Maioria do Pleno julga ilegal corte de pontos de servidores de MT

Foto: Chico Ferreira/Agência F5

A maioria dos desembargadores presentes no Pleno do Tribunal de Justiça de Mato Grosso na tarde desta quinta-feira (10/11) entendeu que o corte de pontos dos servidores grevistas do Institutos de Defesa Agropecuária (Indea), correspondente a 11 dias, ocorreu de forma indevida pela administração do Estado. Apesar de 14 votos favoráveis à proibição do corte de pontos contra 4, a decisão final será proferida na próxima sessão do Pleno, dia 24 deste mês, devido ao pedido de vista do desembargador Rui Ramos.

A maioria dos magistrados argumentaram que não se pode retirar vencimentos do servidores grevistas uma vez que ainda está pendente o julgamento da legalidade ou não do movimento paradista que pedia o pagamento da Revisão geral Anual (RGA).

Para o advogado que representou o sindicato da classe dos servidores do Indea, Sindicato dos Trabalhadores do Sistema Agrícola, Agrário, Pecuário e Florestal do Estado de Mato Grosso (Sintap), Francisco Faiad, a vitória dos servidores é dada como certa.

“A relatora havia indeferido o nosso pedido de liminar para proibir o corte, por isso recorremos ao Pleno. Com esse julgamento de 14 a 4 conta o corte de pontos, ainda que o que no pedido de vista do desembargador julgue a favor, saímos vitoriosos. Portanto fica declarado pelo Pleno do TJ, ainda que provisoriamente, que a administração do Estado está proibida de fazer o corte do ponto até que se julgue a legalidade ou a ilegalidade da greve.”

A maioria do Pleno votou contra a relatora do mandato de segurança, a desembargadora Serly Marcondes Alves, que em seu voto sustentou que quando os servidores aderiram ao movimento paradista provocou a suspensão do contrato de trabalho, ou seja, o vinculo funcional, o que desobrigava o poder público do pagamento dos vencimentos. A magistrada também trouxe em seu voto a decisão do Supremo Tribunal Federal (STF) que aprovou o corte de pontos quando a greve é deflagrada para efeito de aumento salarial.

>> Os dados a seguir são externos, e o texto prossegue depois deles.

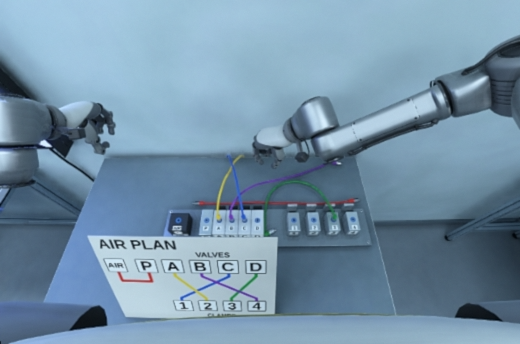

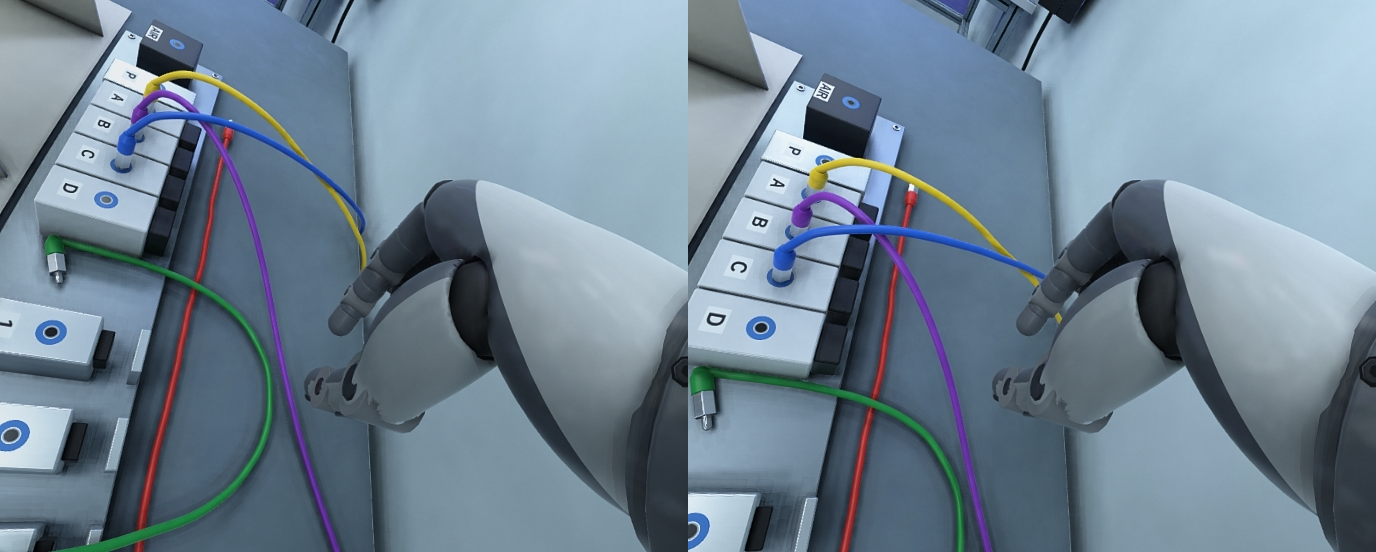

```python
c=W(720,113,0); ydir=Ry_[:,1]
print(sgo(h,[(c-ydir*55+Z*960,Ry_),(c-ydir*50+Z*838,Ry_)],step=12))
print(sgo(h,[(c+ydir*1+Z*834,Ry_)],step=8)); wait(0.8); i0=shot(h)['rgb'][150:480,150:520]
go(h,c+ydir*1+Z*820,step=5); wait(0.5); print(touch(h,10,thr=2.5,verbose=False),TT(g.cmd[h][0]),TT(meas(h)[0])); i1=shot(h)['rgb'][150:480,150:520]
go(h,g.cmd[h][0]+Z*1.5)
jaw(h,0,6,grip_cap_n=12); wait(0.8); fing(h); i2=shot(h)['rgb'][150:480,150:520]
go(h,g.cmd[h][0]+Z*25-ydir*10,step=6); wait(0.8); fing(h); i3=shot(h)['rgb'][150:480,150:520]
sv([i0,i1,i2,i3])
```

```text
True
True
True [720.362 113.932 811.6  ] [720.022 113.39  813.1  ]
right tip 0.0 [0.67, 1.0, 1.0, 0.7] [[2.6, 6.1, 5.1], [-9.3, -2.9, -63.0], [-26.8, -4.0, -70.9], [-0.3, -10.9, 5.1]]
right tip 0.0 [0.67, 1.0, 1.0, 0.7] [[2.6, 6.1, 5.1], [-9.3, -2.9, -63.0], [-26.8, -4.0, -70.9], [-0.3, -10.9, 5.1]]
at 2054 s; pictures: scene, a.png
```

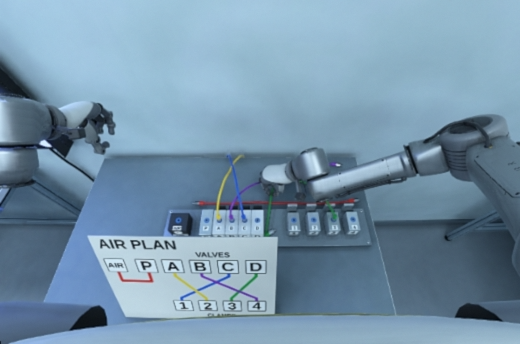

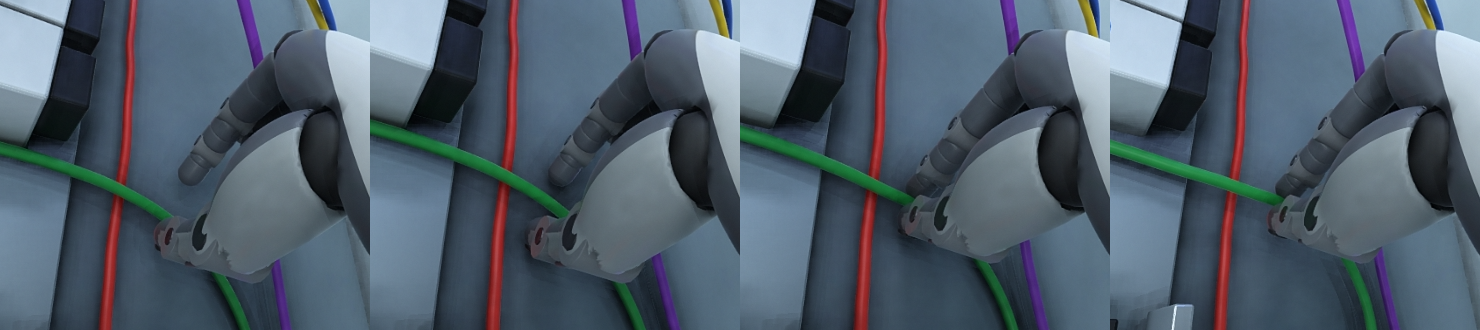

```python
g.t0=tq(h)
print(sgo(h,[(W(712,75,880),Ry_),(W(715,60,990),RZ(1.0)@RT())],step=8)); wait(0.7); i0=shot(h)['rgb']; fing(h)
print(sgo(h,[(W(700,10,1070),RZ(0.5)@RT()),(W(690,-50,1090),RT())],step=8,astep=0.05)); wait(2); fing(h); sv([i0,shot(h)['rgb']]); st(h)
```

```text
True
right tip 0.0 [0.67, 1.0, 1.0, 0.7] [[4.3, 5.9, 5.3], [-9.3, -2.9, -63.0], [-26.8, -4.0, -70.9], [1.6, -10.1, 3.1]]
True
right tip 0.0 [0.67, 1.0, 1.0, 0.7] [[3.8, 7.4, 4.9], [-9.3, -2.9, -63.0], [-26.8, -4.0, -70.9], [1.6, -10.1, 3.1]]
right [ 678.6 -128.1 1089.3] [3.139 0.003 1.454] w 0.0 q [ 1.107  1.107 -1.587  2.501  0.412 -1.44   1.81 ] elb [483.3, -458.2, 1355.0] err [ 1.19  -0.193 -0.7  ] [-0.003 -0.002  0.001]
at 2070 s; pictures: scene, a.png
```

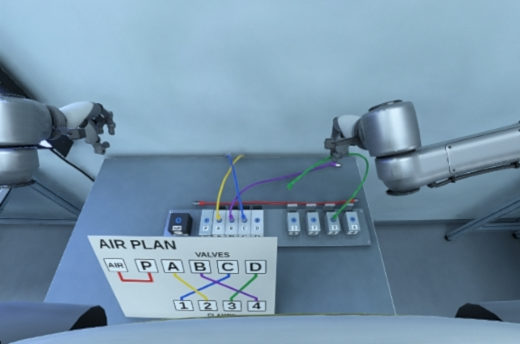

Os contrários ao corte de pontos argumentaram que o perigo para os servidores era iminente. “De fato o STF afirmou que o corte é possível, mas ressalva quando a greve é deflagrada para efeito de vencimentos de salarial, no caso foi garantia da RGA, prevista na Constituição, mantendo o requisito para deflagração. O STF também fala que esse é o único instrumento que o servidor tem para fazer valer o seu direito quanto ao salário”, sustentou um dos magistrados.

A fala mais acalorada veio do desembargador Luiz Carlos da Costa que contrapôs a fala da da relatora e questionou a afirmação de quebra de contrato de trabalho. “Como pode falar em suspensão de contrato de trabalho?? Não há contrato! A Constituição assegura o direito de greve nos termos limite definido em lei especifica, o exercício da greve é legitimo. No STF tem o voto da ministra Rosa Weber, no qual é categórico: ela começa impugnando o termo de contrato de trabalho.”

Conforme Luiz Carlos, o STF sustenta que é litico a sustação dos vencimentos, salvo no comportamento ilícito da administração. “Depois que a guilhotina corta a cabeça é impossível voltar o corpo”, comparou o magistrado ao frisa a falta de um julgamento final sobre a legalidade ou não da greve dos servidores. Para  Luiz Carlos, é preciso resguarda os servidores, sendo que o salário é o único meio de sobrevivência deles. “Qual é o período que que eles aguentam ficar sem receber? O servidor, na grande maioria, só pode contar com salario.”